When you shift column indexes, you assign new values to original array of columns: in
array2[i] = array[i-rows_start]-columns_start;
array2[i] and array[i=rows_start] are the same memory cell as array2 is initialized with array-rows_start.
So deallocation of memory requires reverse shift. Try the following:
free(array[i] + columns_start);
IMHO, such modification of array indexes gives no benefit, while complicating program logic and leading to errors. Try to modify indexes on the fly in single loop.

#include <stdio.h>
#include <stdlib.h>
int main(void) {
int a[] = { -1, 41, 42, 43 };
int *b;//you will always read the data via this pointer
b = &a[1];// 1 is becoming the "zero pivot"
printf("zero: %d\n", b[0]);
printf("-1: %d\n", b[-1]);
return EXIT_SUCCESS;
}
If you don't need just a contiguous block, then you may be better off with hash tables instead.

As far as I can see, your free and malloc looks good. But your shifting doesn't make sense. Why don't you just add an offset in your array instead of using array2:
int maxNegValue = 10;
int myNegValue = -6;
array[x][myNegValue+maxNegValue] = ...;
this way, you're always in the positive range.
For malloc: you acquire (maxNegValue + maxPosValue) * sizeof(...)
Ok I understand now, that you need free(array.. + offset); even using your shifting stuff.. that's probably not what you want. If you don't need a very fast implementation I'd suggest to use a struct containing the offset and an array. Then create a function having this struct and x/y as arguments to allow access to the array.

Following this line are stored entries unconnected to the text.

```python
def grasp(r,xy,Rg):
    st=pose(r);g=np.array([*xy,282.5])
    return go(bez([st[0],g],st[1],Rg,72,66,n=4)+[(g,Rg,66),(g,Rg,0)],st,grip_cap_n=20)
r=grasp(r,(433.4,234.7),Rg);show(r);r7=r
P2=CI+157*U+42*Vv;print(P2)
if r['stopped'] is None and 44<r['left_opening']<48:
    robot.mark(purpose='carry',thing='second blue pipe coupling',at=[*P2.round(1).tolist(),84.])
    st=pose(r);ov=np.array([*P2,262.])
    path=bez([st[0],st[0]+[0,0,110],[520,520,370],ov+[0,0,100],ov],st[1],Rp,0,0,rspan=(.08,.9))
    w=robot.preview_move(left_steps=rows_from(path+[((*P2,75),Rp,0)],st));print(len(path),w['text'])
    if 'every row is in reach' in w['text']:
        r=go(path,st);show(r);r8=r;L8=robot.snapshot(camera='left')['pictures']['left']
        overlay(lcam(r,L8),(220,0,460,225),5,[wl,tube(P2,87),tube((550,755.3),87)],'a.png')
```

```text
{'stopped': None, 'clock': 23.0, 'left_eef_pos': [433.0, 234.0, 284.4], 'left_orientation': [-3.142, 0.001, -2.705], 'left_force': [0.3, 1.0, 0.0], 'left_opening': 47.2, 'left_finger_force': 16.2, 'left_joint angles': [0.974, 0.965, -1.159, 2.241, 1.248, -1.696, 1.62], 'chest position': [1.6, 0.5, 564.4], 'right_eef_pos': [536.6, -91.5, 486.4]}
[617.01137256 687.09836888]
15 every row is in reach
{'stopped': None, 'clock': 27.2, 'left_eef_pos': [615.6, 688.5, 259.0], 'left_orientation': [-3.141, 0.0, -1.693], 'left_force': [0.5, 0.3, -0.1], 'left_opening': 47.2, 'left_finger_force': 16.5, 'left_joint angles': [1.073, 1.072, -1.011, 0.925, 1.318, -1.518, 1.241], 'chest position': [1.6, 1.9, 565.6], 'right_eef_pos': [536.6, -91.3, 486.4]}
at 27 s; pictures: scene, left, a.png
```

I don't know why valgrind would complain about that free statement, but there seems to be a lot of pointer juggling going on so it doesn't surprise me that you get this problem in the first place. For instance, one thing which caught my eye is:
array2 = array-rows_start;
This will make array2[0] dereference memory which you didn't allocate. I fear it's just a matter of time until you get the offset calcuations wrong and run into this problem.
One one comment you wrote
but im my program I need a lot of these arrays with all different beginning indices, so I hope to find a more elegant solution instead of defining two offsets for every array.

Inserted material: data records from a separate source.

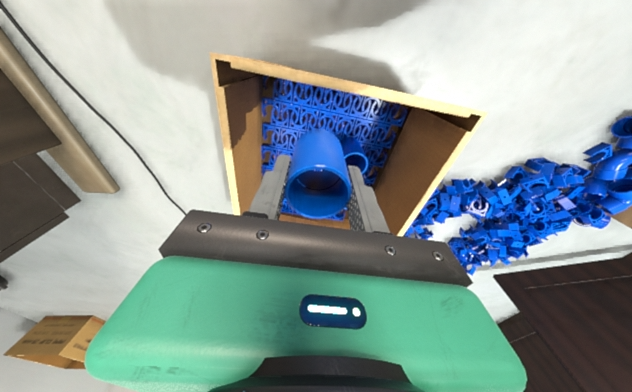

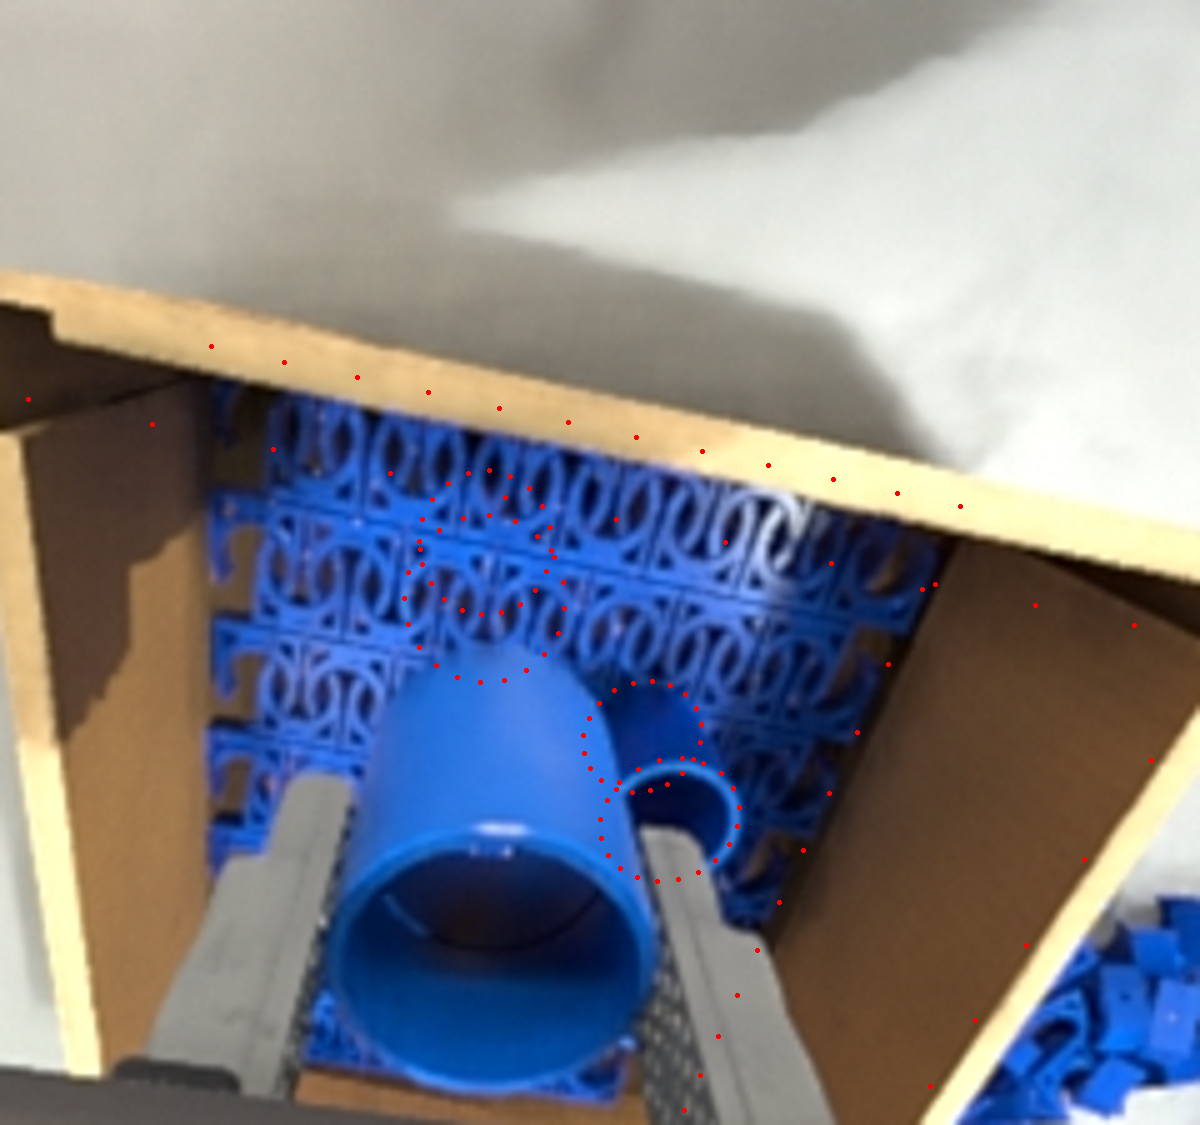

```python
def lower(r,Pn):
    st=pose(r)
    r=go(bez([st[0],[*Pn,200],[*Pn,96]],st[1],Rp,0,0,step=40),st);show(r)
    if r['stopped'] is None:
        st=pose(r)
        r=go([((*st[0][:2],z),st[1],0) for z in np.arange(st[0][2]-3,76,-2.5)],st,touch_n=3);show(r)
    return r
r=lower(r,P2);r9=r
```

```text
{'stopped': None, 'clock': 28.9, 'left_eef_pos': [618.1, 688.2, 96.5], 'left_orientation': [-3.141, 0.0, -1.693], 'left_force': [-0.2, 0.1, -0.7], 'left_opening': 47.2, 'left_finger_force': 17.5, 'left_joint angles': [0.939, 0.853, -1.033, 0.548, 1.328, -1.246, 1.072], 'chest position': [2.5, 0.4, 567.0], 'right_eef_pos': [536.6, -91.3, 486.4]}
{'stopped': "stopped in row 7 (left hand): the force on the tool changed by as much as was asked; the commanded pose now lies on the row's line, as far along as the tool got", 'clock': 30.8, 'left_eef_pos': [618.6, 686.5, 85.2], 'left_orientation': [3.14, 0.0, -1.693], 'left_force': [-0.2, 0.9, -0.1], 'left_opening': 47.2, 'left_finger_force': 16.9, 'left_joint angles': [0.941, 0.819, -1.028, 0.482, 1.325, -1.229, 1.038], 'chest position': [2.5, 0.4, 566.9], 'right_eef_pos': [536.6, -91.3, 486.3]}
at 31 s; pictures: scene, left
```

I think I'd hide all this in a matrix helper struct (+ functions) so that you don't have to clutter your code with all the offsets. Consider this in some matrix.h header:
struct matrix; /* opaque type */
/* Allocates a matrix with the given dimensions, sample invocation might be:
*
* struct matrix *m;
* matrix_alloc( &m, -2, 14, -9, 33 );
*/
void matrix_alloc( struct matrix **m, int minRow, int maxRow, int minCol, int maxCol );
/* Releases resources allocated by the given matrix, e.g.:
*
* struct matrix *m;
* ...
* matrix_free( m );
*/
void matrix_free( struct matrix *m );
/* Get/Set the value of some elment in the matrix; takes logicaly (potentially negative)
* coordinates and translates them to zero-based coordinates internally, e.g.:
*
* struct matrix *m;
* ...
* int val = matrix_get( m, 9, -7 );
*/
int matrix_get( struct matrix *m, int row, int col );
void matrix_set( struct matrix *m, int row, int col, int val );
And here's how an implementation might look like (this would be matrix.c):
struct matrix {
int minRow, maxRow, minCol, maxCol;
int **elem;
};
void matrix_alloc( struct matrix **m, int minCol, int maxCol, int minRow, int maxRow ) {
int numRows = maxRow - minRow;
int numCols = maxCol - minCol;
*m = malloc( sizeof( struct matrix ) );
*elem = malloc( numRows * sizeof( *elem ) );
for ( int i = 0; i < numRows; ++i )
*elem = malloc( numCols * sizeof( int ) );
/* setting other fields of the matrix omitted for brevity */
}
void matrix_free( struct matrix *m ) {
/* omitted for brevity */
}
int matrix_get( struct matrix *m, int col, int row ) {
return m->elem[row - m->minRow][col - m->minCol];
}
void matrix_set( struct matrix *m, int col, int row, int val ) {
m->elem[row - m->minRow][col - m->minCol] = val;
}
This way you only need to get this stuff right once, in a central place. The rest of your program doesn't have to deal with raw arrays but rather the struct matrix type.